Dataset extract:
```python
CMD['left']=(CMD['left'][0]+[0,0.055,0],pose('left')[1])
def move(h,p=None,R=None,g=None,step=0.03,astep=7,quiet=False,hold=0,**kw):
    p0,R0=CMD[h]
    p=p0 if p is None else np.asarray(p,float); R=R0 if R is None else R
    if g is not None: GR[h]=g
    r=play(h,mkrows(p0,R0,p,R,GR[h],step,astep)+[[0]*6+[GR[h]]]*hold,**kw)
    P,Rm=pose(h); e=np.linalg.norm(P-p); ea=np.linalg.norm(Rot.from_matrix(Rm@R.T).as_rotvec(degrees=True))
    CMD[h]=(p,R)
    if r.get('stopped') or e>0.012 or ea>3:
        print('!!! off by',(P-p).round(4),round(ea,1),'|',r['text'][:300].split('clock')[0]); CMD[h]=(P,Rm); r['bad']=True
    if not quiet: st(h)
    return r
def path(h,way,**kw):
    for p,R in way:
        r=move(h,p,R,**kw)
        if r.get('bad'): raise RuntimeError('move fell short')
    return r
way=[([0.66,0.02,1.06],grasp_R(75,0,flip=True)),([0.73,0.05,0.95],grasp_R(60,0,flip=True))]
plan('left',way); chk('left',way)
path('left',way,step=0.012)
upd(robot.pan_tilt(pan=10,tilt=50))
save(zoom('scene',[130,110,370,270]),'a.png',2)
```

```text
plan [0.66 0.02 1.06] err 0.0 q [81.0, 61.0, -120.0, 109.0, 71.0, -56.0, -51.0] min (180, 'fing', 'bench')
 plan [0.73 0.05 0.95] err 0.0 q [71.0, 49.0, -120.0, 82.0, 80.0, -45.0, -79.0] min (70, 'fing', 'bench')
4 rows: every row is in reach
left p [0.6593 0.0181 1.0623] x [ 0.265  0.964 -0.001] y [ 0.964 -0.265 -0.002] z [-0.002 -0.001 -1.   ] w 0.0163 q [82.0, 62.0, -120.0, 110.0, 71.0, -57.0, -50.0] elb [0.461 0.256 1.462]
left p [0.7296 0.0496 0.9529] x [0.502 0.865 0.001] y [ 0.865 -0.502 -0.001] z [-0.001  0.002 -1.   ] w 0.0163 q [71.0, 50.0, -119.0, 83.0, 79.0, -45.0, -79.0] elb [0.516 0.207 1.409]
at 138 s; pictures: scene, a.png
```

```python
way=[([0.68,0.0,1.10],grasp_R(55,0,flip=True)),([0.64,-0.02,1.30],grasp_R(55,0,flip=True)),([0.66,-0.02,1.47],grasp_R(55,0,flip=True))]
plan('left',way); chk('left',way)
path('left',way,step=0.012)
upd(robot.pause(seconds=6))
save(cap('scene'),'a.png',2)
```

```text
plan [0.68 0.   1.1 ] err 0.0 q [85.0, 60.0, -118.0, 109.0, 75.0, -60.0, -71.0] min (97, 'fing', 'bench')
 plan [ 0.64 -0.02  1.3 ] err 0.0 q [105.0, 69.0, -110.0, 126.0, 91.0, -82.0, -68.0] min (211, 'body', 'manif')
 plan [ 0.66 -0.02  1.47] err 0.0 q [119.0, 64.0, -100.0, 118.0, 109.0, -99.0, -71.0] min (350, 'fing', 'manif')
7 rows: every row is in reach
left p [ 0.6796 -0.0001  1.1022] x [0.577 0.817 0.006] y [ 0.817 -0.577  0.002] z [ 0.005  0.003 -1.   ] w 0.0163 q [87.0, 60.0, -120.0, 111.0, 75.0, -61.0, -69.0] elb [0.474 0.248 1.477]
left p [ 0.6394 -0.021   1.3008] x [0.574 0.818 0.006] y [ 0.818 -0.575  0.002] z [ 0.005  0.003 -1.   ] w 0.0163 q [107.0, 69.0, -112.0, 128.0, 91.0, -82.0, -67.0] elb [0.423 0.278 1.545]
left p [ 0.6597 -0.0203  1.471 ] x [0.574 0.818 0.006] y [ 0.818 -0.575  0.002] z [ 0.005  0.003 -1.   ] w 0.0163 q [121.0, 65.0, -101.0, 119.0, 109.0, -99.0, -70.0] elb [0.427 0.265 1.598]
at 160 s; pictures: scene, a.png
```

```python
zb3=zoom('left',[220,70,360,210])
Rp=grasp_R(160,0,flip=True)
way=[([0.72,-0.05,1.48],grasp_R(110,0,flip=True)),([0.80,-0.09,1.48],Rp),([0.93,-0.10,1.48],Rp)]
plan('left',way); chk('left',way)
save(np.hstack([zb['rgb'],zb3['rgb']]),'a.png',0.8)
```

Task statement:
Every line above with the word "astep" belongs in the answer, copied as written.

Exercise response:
def move(h,p=None,R=None,g=None,step=0.03,astep=7,quiet=False,hold=0,**kw):
    r=play(h,mkrows(p0,R0,p,R,GR[h],step,astep)+[[0]*6+[GR[h]]]*hold,**kw)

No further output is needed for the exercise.